I once travelled with a senior British government minister to Tehran. As we left Iranian airspace on the way home, with the RAF cabin crew providing restorative gin and tonics, the minister marvelled at how easy it had been to talk to his Iranian interlocutors. He was impressed, too, by Tehran’s streets, by the bustle and hum of an unexpectedly commercial metropolis.
Perhaps the minister had been expecting black-clad, revolutionary crowds punching the air and chanting “Death to America”. Shia Muslim clerics and their allies run the Islamic Republic of Iran. But in the capital, the call to prayer is nothing like as ubiquitous as it is in most Arab cities. Iran is more subtle and diverse than the stereotypes suggest.
The demonstrations around the turn of the year were the biggest since the Green Movement of 2009, when up to three million Iranians protested over president Mahmoud Ahmadinejad’s allegedly fraudulent re-election. In 2009, our office was in a well-appointed apartment building in north Tehran, the more affluent end of the city. It is the kind of place where elegant people step out of expensive cars and into coffee shops for something expensive and frothy, more like a middle-class district in Europe than a patch of the Middle East.
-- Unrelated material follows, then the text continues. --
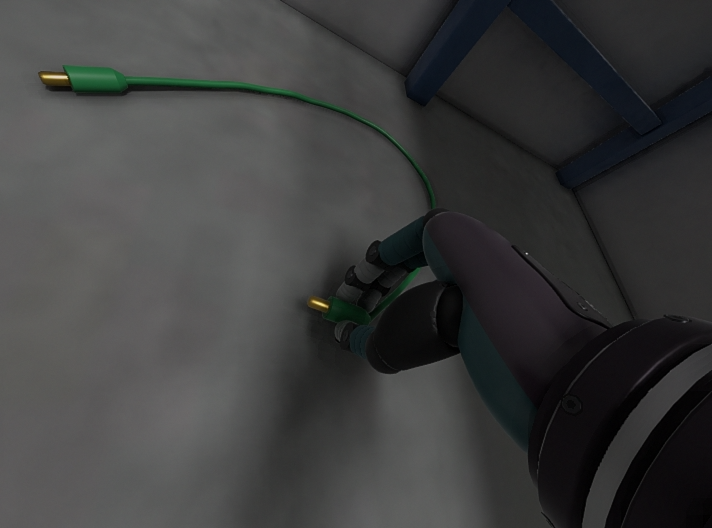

But in Europe, elections don’t get stolen, and in 2009, millions of Iranians believed that had just happened. The demonstrations tailed of once the state had deployed its muscled, well-armed security forces and militias on the streets.
Men from the Basij militia, armed with heavy clubs, were positioned every ten yards or so down Tehran’s tree-lined avenues. They would glower at anyone who looked like a potential demonstrator. Behind them were uniformed squads from the security forces, with automatic weapons. Armed police in motorbike squads cruised around, breaking up crowds, intimidating anyone who felt brave enough to shout a slogan. When it was quieter in the evening, people would still go to their roofs to chant “God is greatest”, just as some of their parents protested against the Shah in advance of the 1979 elections.
In the last days of 2017, the protests could not have been more different from those in the “green summer” of 2009, which for a few weeks seemed to be changing Iran. It was not just that far fewer people took part. It was also how they started and spread: in the provinces, rather than Tehran.
The first demonstrations were in Mashhad, in the north-east. Mashhad is Iran’s second biggest city, and the site of the shrine of Imam Reza, a descendent of the Prophet Muhammad, which attracts large numbers of pilgrims. But the frothing lattes and shiny cars of well-off reformists in north Tehran do not feature in many lives in Mashhad, or the smaller cities, where young Iranian protesters gathered.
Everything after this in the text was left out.